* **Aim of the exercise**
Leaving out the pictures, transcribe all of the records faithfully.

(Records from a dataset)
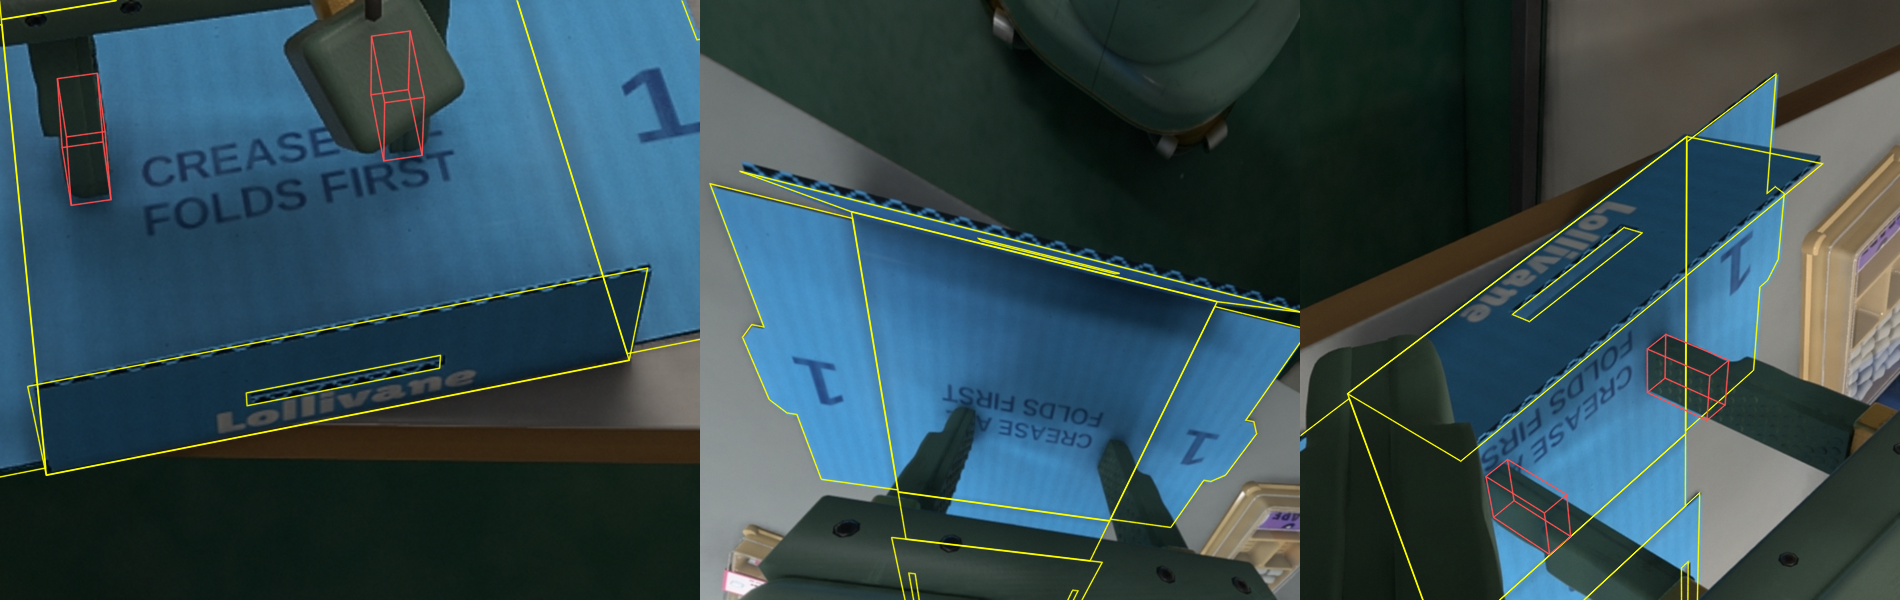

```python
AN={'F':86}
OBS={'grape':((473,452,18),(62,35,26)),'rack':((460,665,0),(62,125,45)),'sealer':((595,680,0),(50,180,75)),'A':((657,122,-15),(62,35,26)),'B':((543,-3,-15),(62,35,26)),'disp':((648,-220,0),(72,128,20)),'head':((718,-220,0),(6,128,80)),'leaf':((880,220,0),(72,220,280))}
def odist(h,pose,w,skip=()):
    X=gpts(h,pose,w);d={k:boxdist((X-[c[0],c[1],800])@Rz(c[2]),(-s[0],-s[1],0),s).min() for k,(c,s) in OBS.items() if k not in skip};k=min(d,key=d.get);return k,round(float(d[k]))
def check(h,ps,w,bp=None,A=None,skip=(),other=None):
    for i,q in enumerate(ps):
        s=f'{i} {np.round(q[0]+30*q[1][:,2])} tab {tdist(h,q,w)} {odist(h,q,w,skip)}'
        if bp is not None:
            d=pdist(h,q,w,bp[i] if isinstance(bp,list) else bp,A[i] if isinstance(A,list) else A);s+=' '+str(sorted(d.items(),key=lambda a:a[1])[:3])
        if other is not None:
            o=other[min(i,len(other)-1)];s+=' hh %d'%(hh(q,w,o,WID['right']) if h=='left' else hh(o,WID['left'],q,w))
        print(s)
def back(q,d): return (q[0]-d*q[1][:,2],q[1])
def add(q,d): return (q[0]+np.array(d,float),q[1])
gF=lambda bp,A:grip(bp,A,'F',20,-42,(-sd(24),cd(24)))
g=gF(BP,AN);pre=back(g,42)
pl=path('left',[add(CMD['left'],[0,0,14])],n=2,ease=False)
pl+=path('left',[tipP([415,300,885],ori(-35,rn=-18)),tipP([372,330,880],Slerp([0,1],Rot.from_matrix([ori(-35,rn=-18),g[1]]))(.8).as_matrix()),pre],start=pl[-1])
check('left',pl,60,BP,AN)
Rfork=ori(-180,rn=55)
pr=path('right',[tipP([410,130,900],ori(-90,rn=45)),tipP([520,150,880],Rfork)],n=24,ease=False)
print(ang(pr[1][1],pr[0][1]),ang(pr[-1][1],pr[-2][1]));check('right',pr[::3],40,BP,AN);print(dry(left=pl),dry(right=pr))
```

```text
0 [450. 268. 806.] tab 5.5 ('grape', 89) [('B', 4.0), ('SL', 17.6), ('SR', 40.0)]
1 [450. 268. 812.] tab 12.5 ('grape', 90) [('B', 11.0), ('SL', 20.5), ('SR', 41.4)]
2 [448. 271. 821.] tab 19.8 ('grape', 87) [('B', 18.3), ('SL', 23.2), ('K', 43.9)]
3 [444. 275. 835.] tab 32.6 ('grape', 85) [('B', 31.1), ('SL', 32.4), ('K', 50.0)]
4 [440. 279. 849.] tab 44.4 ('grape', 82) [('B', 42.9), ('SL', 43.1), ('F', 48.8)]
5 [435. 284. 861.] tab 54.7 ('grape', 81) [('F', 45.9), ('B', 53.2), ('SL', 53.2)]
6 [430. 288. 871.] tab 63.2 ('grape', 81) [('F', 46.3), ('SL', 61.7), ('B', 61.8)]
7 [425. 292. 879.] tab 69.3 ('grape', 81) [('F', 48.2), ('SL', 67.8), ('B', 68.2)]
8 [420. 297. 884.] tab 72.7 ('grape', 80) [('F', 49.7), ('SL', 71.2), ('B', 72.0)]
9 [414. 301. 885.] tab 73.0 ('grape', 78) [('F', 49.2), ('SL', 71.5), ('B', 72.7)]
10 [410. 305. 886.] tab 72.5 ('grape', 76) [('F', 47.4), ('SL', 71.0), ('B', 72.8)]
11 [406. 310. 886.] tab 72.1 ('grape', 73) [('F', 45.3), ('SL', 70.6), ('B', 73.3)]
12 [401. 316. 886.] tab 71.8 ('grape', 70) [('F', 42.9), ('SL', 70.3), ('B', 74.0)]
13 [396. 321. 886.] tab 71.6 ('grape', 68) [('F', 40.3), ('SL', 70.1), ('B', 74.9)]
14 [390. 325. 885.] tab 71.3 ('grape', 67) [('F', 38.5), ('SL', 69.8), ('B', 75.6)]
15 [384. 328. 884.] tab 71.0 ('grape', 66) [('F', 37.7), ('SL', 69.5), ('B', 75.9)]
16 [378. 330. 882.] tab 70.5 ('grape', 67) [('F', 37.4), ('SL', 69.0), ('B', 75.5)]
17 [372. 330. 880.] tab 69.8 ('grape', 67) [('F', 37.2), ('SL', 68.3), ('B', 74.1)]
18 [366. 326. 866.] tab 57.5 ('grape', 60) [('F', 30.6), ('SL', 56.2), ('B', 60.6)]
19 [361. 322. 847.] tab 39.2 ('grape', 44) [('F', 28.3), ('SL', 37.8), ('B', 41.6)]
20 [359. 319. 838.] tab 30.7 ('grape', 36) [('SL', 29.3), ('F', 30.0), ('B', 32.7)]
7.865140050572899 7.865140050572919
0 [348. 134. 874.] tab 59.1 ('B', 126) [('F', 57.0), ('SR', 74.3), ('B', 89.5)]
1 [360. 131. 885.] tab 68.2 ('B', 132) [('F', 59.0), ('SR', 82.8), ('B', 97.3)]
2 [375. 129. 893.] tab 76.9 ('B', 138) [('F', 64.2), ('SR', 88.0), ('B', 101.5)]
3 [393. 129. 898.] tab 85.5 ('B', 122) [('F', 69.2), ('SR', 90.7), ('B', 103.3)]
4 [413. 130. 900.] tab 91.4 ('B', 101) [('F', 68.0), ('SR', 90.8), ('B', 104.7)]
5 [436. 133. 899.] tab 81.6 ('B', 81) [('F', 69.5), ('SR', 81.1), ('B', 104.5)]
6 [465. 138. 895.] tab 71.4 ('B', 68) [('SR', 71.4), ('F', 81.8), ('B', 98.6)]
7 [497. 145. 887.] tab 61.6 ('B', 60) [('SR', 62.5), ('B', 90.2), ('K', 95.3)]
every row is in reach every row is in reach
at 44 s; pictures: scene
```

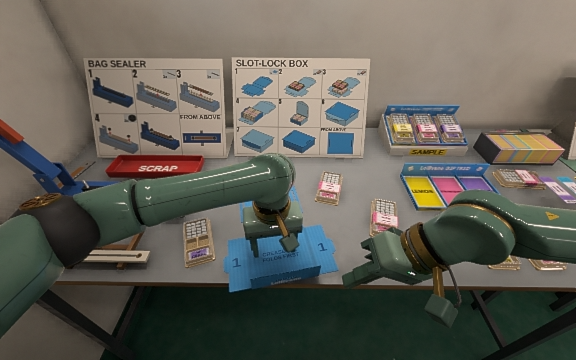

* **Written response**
```python
AN={'F':86}
OBS={'grape':((473,452,18),(62,35,26)),'rack':((460,665,0),(62,125,45)),'sealer':((595,680,0),(50,180,75)),'A':((657,122,-15),(62,35,26)),'B':((543,-3,-15),(62,35,26)),'disp':((648,-220,0),(72,128,20)),'head':((718,-220,0),(6,128,80)),'leaf':((880,220,0),(72,220,280))}
def odist(h,pose,w,skip=()):
    X=gpts(h,pose,w);d={k:boxdist((X-[c[0],c[1],800])@Rz(c[2]),(-s[0],-s[1],0),s).min() for k,(c,s) in OBS.items() if k not in skip};k=min(d,key=d.get);return k,round(float(d[k]))
def check(h,ps,w,bp=None,A=None,skip=(),other=None):
    for i,q in enumerate(ps):
        s=f'{i} {np.round(q[0]+30*q[1][:,2])} tab {tdist(h,q,w)} {odist(h,q,w,skip)}'
        if bp is not None:
            d=pdist(h,q,w,bp[i] if isinstance(bp,list) else bp,A[i] if isinstance(A,list) else A);s+=' '+str(sorted(d.items(),key=lambda a:a[1])[:3])
        if other is not None:
            o=other[min(i,len(other)-1)];s+=' hh %d'%(hh(q,w,o,WID['right']) if h=='left' else hh(o,WID['left'],q,w))
        print(s)
def back(q,d): return (q[0]-d*q[1][:,2],q[1])
def add(q,d): return (q[0]+np.array(d,float),q[1])
gF=lambda bp,A:grip(bp,A,'F',20,-42,(-sd(24),cd(24)))
g=gF(BP,AN);pre=back(g,42)
pl=path('left',[add(CMD['left'],[0,0,14])],n=2,ease=False)
pl+=path('left',[tipP([415,300,885],ori(-35,rn=-18)),tipP([372,330,880],Slerp([0,1],Rot.from_matrix([ori(-35,rn=-18),g[1]]))(.8).as_matrix()),pre],start=pl[-1])
check('left',pl,60,BP,AN)
Rfork=ori(-180,rn=55)
pr=path('right',[tipP([410,130,900],ori(-90,rn=45)),tipP([520,150,880],Rfork)],n=24,ease=False)
print(ang(pr[1][1],pr[0][1]),ang(pr[-1][1],pr[-2][1]));check('right',pr[::3],40,BP,AN);print(dry(left=pl),dry(right=pr))
```

```text
0 [450. 268. 806.] tab 5.5 ('grape', 89) [('B', 4.0), ('SL', 17.6), ('SR', 40.0)]
1 [450. 268. 812.] tab 12.5 ('grape', 90) [('B', 11.0), ('SL', 20.5), ('SR', 41.4)]
2 [448. 271. 821.] tab 19.8 ('grape', 87) [('B', 18.3), ('SL', 23.2), ('K', 43.9)]
3 [444. 275. 835.] tab 32.6 ('grape', 85) [('B', 31.1), ('SL', 32.4), ('K', 50.0)]
4 [440. 279. 849.] tab 44.4 ('grape', 82) [('B', 42.9), ('SL', 43.1), ('F', 48.8)]
5 [435. 284. 861.] tab 54.7 ('grape', 81) [('F', 45.9), ('B', 53.2), ('SL', 53.2)]
6 [430. 288. 871.] tab 63.2 ('grape', 81) [('F', 46.3), ('SL', 61.7), ('B', 61.8)]
7 [425. 292. 879.] tab 69.3 ('grape', 81) [('F', 48.2), ('SL', 67.8), ('B', 68.2)]
8 [420. 297. 884.] tab 72.7 ('grape', 80) [('F', 49.7), ('SL', 71.2), ('B', 72.0)]
9 [414. 301. 885.] tab 73.0 ('grape', 78) [('F', 49.2), ('SL', 71.5), ('B', 72.7)]
10 [410. 305. 886.] tab 72.5 ('grape', 76) [('F', 47.4), ('SL', 71.0), ('B', 72.8)]
11 [406. 310. 886.] tab 72.1 ('grape', 73) [('F', 45.3), ('SL', 70.6), ('B', 73.3)]
12 [401. 316. 886.] tab 71.8 ('grape', 70) [('F', 42.9), ('SL', 70.3), ('B', 74.0)]
13 [396. 321. 886.] tab 71.6 ('grape', 68) [('F', 40.3), ('SL', 70.1), ('B', 74.9)]
14 [390. 325. 885.] tab 71.3 ('grape', 67) [('F', 38.5), ('SL', 69.8), ('B', 75.6)]
15 [384. 328. 884.] tab 71.0 ('grape', 66) [('F', 37.7), ('SL', 69.5), ('B', 75.9)]
16 [378. 330. 882.] tab 70.5 ('grape', 67) [('F', 37.4), ('SL', 69.0), ('B', 75.5)]
17 [372. 330. 880.] tab 69.8 ('grape', 67) [('F', 37.2), ('SL', 68.3), ('B', 74.1)]
18 [366. 326. 866.] tab 57.5 ('grape', 60) [('F', 30.6), ('SL', 56.2), ('B', 60.6)]
19 [361. 322. 847.] tab 39.2 ('grape', 44) [('F', 28.3), ('SL', 37.8), ('B', 41.6)]
20 [359. 319. 838.] tab 30.7 ('grape', 36) [('SL', 29.3), ('F', 30.0), ('B', 32.7)]
7.865140050572899 7.865140050572919
0 [348. 134. 874.] tab 59.1 ('B', 126) [('F', 57.0), ('SR', 74.3), ('B', 89.5)]
1 [360. 131. 885.] tab 68.2 ('B', 132) [('F', 59.0), ('SR', 82.8), ('B', 97.3)]
2 [375. 129. 893.] tab 76.9 ('B', 138) [('F', 64.2), ('SR', 88.0), ('B', 101.5)]
3 [393. 129. 898.] tab 85.5 ('B', 122) [('F', 69.2), ('SR', 90.7), ('B', 103.3)]
4 [413. 130. 900.] tab 91.4 ('B', 101) [('F', 68.0), ('SR', 90.8), ('B', 104.7)]
5 [436. 133. 899.] tab 81.6 ('B', 81) [('F', 69.5), ('SR', 81.1), ('B', 104.5)]
6 [465. 138. 895.] tab 71.4 ('B', 68) [('SR', 71.4), ('F', 81.8), ('B', 98.6)]
7 [497. 145. 887.] tab 61.6 ('B', 60) [('SR', 62.5), ('B', 90.2), ('K', 95.3)]
every row is in reach every row is in reach
at 44 s; pictures: scene
```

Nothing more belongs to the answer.